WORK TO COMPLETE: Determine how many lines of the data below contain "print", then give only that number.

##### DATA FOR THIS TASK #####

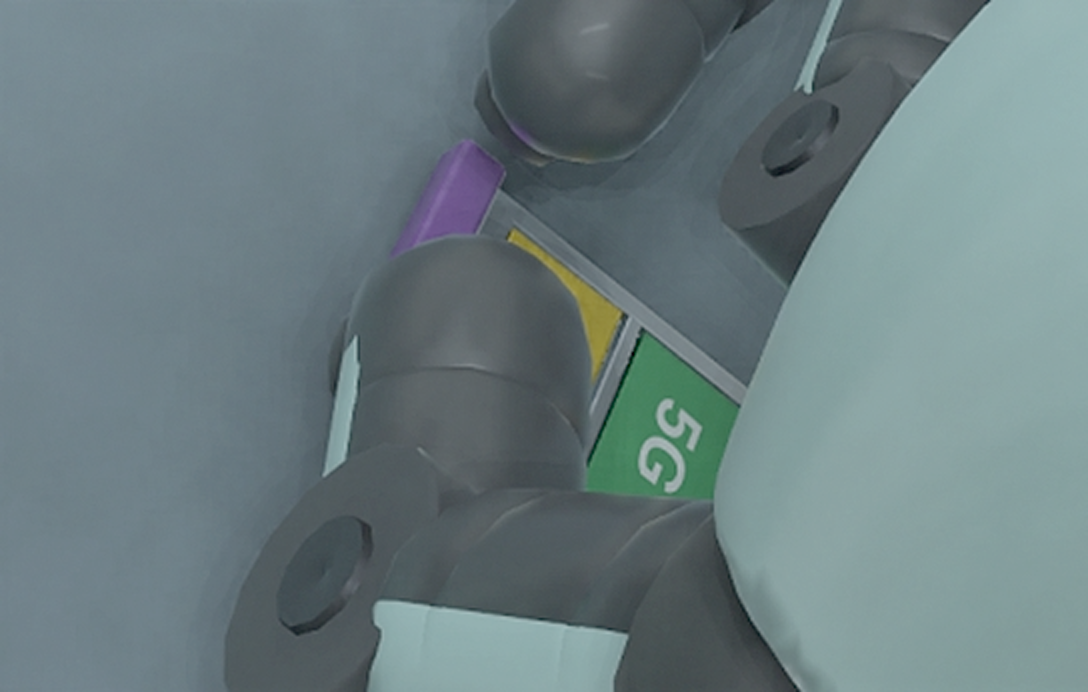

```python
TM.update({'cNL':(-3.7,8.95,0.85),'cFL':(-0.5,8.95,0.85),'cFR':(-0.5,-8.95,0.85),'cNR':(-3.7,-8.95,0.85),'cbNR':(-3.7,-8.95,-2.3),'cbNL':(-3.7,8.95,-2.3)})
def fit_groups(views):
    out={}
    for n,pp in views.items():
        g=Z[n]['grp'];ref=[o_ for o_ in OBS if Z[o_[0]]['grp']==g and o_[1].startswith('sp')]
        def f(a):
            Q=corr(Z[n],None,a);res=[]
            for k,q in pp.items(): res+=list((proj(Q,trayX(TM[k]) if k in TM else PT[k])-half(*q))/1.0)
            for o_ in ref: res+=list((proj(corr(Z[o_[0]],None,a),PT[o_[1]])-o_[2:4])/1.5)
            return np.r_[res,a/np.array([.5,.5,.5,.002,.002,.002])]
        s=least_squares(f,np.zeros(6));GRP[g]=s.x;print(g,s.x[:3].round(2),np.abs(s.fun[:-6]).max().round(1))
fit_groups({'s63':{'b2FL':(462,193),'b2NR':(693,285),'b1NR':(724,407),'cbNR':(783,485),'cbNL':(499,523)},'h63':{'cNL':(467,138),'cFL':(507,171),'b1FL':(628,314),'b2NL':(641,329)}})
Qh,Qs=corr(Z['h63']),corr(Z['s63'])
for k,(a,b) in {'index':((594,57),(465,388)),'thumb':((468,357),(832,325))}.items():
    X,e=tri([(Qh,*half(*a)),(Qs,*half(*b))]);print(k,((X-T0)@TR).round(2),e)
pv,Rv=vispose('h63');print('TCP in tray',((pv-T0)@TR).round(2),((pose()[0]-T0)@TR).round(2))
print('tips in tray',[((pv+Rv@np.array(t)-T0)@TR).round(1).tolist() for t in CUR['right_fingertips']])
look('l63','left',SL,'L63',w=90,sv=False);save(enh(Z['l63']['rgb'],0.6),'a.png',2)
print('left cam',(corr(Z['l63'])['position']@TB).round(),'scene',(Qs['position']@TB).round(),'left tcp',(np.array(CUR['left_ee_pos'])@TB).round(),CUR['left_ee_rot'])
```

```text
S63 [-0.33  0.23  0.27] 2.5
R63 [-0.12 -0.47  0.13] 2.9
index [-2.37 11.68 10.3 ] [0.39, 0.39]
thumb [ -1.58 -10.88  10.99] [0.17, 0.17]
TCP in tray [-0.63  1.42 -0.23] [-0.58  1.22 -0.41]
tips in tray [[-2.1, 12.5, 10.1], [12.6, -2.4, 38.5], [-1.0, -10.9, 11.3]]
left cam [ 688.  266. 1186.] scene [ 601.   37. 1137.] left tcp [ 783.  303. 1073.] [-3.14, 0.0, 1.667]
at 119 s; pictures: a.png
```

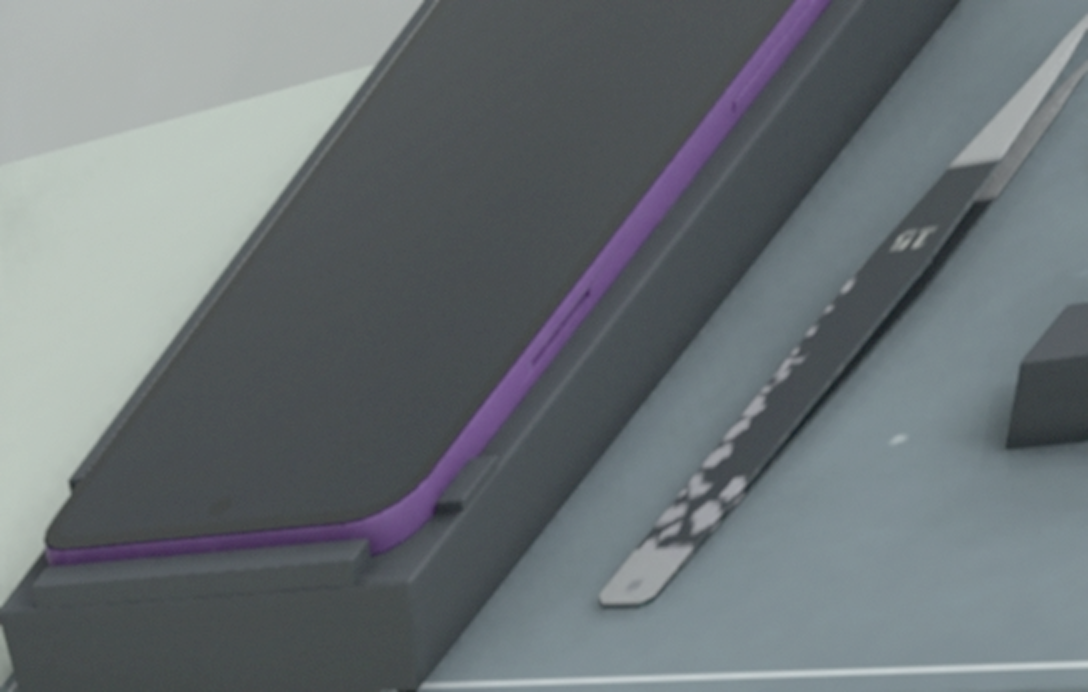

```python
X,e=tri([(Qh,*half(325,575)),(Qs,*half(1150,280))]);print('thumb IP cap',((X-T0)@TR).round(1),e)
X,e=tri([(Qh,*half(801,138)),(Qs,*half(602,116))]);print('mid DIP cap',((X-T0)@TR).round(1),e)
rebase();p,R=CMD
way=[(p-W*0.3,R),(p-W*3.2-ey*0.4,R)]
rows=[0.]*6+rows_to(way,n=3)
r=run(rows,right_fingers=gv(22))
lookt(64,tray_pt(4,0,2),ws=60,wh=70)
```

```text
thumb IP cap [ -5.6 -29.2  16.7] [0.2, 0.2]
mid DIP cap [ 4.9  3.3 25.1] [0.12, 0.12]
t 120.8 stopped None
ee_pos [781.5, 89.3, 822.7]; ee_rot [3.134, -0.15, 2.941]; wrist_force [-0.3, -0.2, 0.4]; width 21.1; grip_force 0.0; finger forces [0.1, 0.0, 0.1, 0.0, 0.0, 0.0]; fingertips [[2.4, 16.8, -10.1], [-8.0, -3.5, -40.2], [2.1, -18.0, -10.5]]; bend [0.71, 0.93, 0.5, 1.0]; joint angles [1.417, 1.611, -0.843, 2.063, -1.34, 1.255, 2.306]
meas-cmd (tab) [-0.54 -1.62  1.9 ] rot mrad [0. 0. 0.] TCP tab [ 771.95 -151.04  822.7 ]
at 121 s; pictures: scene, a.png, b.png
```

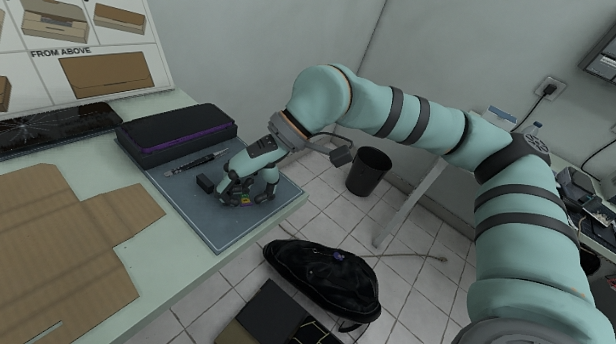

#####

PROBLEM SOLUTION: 7